The vernier scale for making accurate measurements of linear or angular magnitudes for navigation is described by French mathematician Pierre Vernier, 51, in Construction, Usage et Propriéties du Quadrant Nouveau de Mathématiques (see Nunes, 1536; Greenwich observatory, 1676).

science

Physicist Pierre Gassendi makes the first observations of the transit of the planet Mercury.

religion

Pope Urban VIII issues a decree dissolving Mary Ward's Institute of Women but orders Ward's release when he learns that she has been imprisoned by order of the Church in a small, airless German prison cell (see 1630).
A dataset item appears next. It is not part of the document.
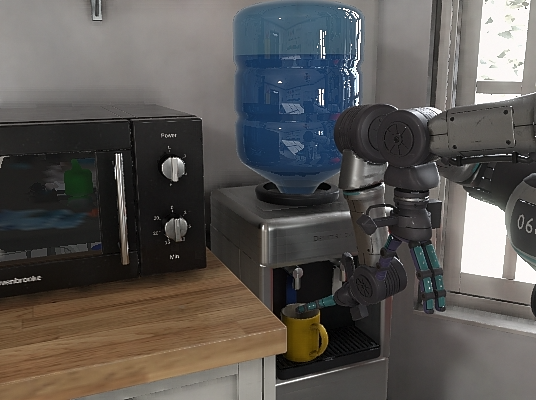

She will live in Rome until her return to England in 1639 (see 1642).

literature

Nonfiction: The English Gentlewoman by Richard Brathwaite.

Poet John Donne dies at London March 31 at age 58; Michael Drayton dies at London December 23 at age 68 and is buried in Westminster Abbey.

art

Painting: Christ on the Cross by Diego Velázquez; The Bearded Woman (Magdalena Ventura with Her Husband) by Jusepe de Ribera; Prince Ruprecht of the Palatinate and Marie de Raet by Anthony Van Dyck; Portrait of Nicolaes Ruts by Rembrandt van Rijn, who moves to Amsterdam, sets up shop in collaboration with art dealer Hendrik van Tuylenburgh, and depicts a rich fur trader; The Rejected Officer, The Proposition, The Game of Tric-Trac, and Young Woman with a Lute by Judith Leyster.

theater, film

Theater: The Traitor by James Shirley, in May at London's Phoenix Theatre; The Humourous Courtier by Shirley, in November at the Phoenix; Loves Crueltie by Shirley, in November at the Phoenix (Shirley has based his plot on a story by the late William Painter).

nutrition

A ship comes into Boston harbor in January carrying lemon juice that brings general relief from the scurvy that has affected so many colonists (see 1620; coffee advertisements, 1657).

food and drink

Massachusetts colonists erect a grist mill at Watertown and in 2 years will set up another one at Dorchester and one at Boston (see 1621).

population

Potatoes are cultivated in so much of Europe, yield so much food per unit of land, and grow so well even in years when grain crops are at famine level that the tubers have encouraged the start of a population explosion in those parts of the continent where the new food is accepted and where the ravages of the Thirty Years' War have not totally disrupted society.